Podría parecer que el amante del conocimiento es, simplemente, un amante de lo teórico, de las palabras y los pensamientos, pero no de las acciones. Por alguna perversión del tiempo hemos separado en la filosofía la teoría de la práctica, y el conocimiento nos hace imaginar canosos ancianos de largas barbas, que se dejan la vista entre libros y tratados; sabios por los conocimientos que atesoran, e inaccesibles para los que quieran descubrirlos.

En la filosofía no existe eso de “yo y el mundo”, con un “yo” en el centro de la existencia y un “mundo” externo y ajeno a ese “yo”. La filosofía pertenece al mundo y es el mundo. El filósofo nace en el mundo, en él se forma, en él toma sus experiencias y a él debe su servicio. No como una entelequia, sino como una realidad. Si la filosofía se pregunta por la vida, el universo y la humanidad, es porque su objetivo es descubrirse como un actor vivo de ese universo que contempla y de esa humanidad de la que forma parte.

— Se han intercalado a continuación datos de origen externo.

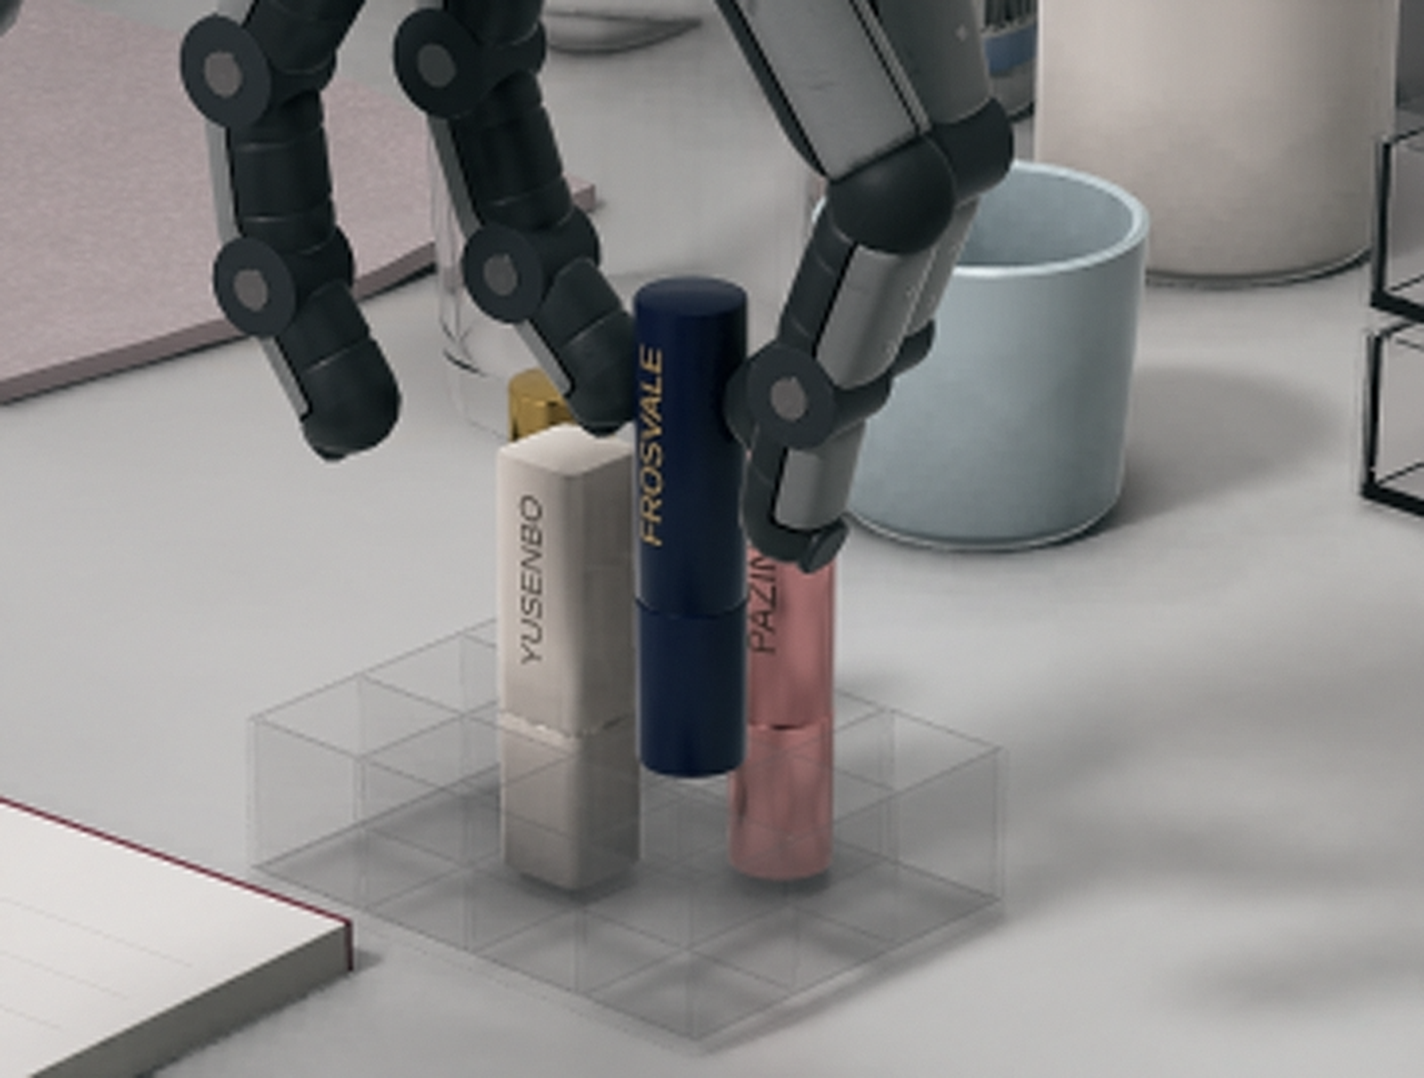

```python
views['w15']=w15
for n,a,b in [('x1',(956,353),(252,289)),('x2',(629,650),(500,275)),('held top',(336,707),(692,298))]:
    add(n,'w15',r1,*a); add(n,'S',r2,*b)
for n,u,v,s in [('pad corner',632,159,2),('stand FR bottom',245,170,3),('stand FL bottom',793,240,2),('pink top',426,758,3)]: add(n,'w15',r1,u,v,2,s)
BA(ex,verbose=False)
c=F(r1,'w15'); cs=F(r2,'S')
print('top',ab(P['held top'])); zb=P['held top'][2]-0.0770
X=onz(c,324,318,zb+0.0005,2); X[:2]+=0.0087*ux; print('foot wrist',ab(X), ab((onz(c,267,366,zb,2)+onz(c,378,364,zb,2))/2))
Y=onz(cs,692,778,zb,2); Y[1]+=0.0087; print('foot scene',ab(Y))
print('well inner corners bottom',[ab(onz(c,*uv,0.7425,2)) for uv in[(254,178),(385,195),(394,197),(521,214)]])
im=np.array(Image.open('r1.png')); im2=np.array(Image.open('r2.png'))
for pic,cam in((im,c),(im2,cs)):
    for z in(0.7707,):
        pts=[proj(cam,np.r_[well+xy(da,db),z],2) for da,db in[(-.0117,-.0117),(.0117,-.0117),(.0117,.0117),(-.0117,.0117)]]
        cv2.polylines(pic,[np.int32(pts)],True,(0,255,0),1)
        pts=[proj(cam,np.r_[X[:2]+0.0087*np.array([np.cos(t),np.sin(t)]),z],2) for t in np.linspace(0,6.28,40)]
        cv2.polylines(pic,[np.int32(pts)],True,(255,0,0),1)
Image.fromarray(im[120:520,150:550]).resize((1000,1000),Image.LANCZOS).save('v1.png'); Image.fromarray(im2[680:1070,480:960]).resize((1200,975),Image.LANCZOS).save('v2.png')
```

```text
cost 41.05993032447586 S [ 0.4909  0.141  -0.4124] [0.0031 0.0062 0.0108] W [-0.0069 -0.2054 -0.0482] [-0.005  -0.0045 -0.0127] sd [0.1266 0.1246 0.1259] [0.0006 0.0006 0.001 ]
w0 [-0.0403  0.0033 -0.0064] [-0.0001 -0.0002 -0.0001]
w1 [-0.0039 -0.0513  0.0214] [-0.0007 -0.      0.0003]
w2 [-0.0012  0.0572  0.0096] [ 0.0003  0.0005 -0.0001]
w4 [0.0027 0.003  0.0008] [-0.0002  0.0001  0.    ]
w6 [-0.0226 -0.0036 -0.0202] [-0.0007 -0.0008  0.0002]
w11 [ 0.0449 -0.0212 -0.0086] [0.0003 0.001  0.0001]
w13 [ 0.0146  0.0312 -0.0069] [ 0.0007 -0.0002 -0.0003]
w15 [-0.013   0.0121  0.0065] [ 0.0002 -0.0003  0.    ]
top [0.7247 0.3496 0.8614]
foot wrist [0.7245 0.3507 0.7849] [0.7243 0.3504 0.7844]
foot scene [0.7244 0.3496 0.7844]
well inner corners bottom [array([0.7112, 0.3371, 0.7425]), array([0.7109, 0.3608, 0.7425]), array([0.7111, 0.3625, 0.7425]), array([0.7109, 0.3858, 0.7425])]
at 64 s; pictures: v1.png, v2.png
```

Un filósofo no puede, entonces, no sentir que su compromiso es con el mundo y con las gentes que del mundo forman parte. No tenemos más que echar un vistazo a esa gran maestra que es la Historia y encontrar que aquellos a los que llamamos filósofos, siempre han estado implicados en el mundo y la sociedad que les ha tocado vivir. Han participado del gobierno de sus ciudades, han intervenido en los asuntos de su entorno, han combatido en tiempo de guerra y educado en tiempo de paz. Ninguno de ellos vivió en una torre de marfil, ninguno se creyó por encima de los demás, ninguno creyó que el mundo era algo ajeno a él. Un filósofo es, y siempre será, aquel que se esfuerza, día a día, investigando, amando y sirviendo, para que el mundo en el que vive sea un poco mejor.